The chief said "we did not receive the support we had hoped for," with information from tipsters. The reward is still up for grabs with additional suspects still sought.

But the chief added the community was not "callous," but that only a very few people had the first-hand knowledge needed to prove the case. Thomson said his department "had a pretty good idea" of what happened and who was involved soon after the shooting, but having the facts to make a case have been challenging.

He also said Brown has had previous encounters with Camden police. Juvenile records, though, are not public.

A businessman near Hill-Carter's home said business has remained slow for the month since the little girl was shot.

Kevin C. Shelly/PhillyVoice

A Camden County police car sits outside the home of Gabby Hill-Carter's family.

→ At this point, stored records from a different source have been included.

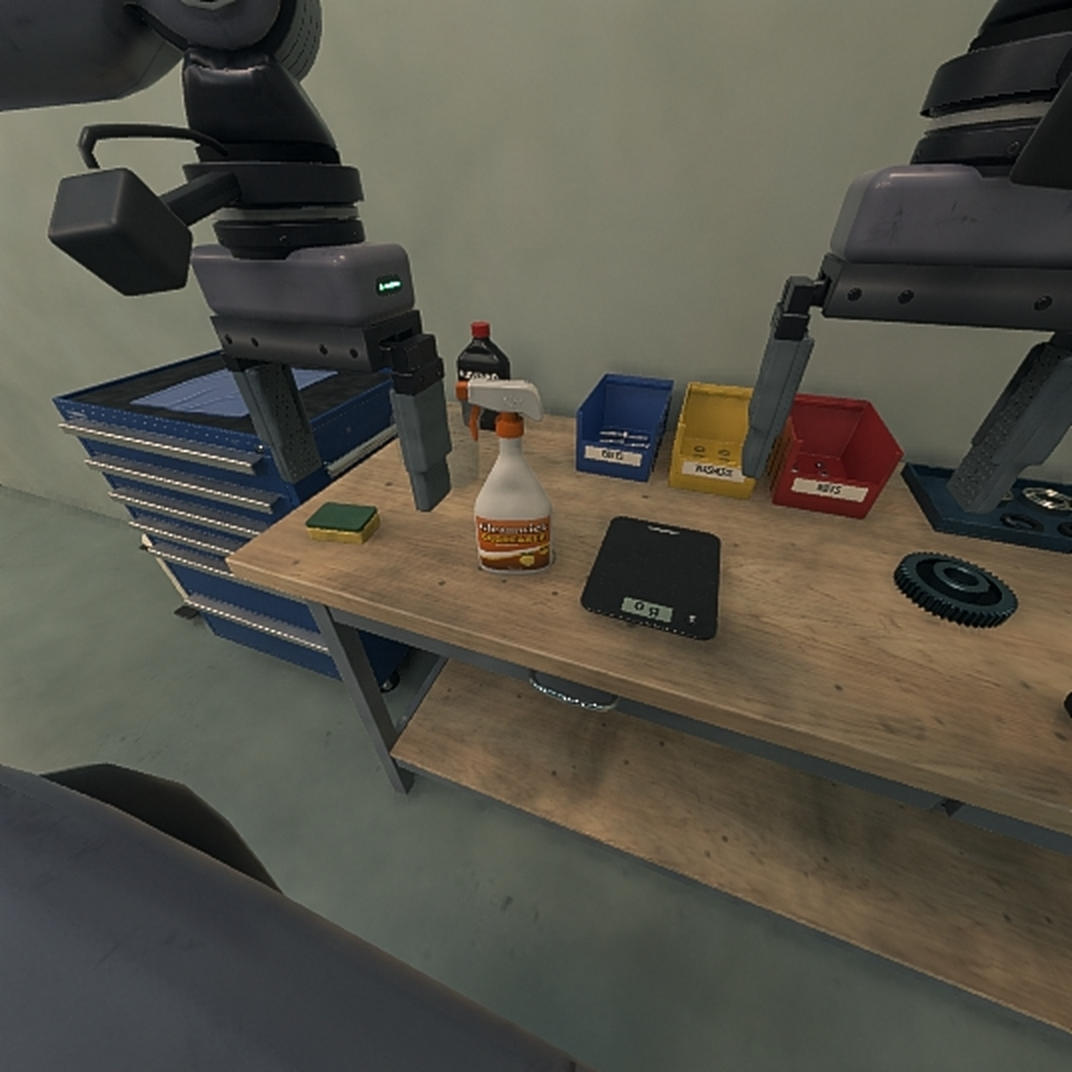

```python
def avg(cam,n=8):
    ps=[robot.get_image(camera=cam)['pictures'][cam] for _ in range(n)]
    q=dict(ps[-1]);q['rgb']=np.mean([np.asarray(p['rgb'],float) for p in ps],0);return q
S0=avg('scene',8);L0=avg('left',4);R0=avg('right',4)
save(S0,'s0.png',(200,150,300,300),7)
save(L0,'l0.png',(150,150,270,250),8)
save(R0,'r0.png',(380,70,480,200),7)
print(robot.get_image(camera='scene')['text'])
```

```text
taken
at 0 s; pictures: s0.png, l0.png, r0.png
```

In a statement, Vahan and Danielle Gureghian, the founders of CSMI, LLC, which operates the Camden Community Charter School, where Gabby was about to enter 3rd grade, thanked police and the community.

“The announcement that the police have captured a suspect in Gabby’s murder is great news.  While nothing will bring back Gabby, and a suspect’s capture will do little to ease her family’s grief, it sends a clear message to others who would dare endanger a child — you will be caught no matter how far you run.

"We all owe a debt of gratitude to the police who worked tirelessly to catch Gabby’s cowardly killer and to the entire community, which united to say ‘enough is enough’ and gave the people responsible for Gabby's murder nowhere to hide. We hope that this unity can continue, and together we can make Camden a safer, stronger place for everyone.”

The Gureghians paid for Gabby's funeral expenses and made a separate commitment to the reward fund.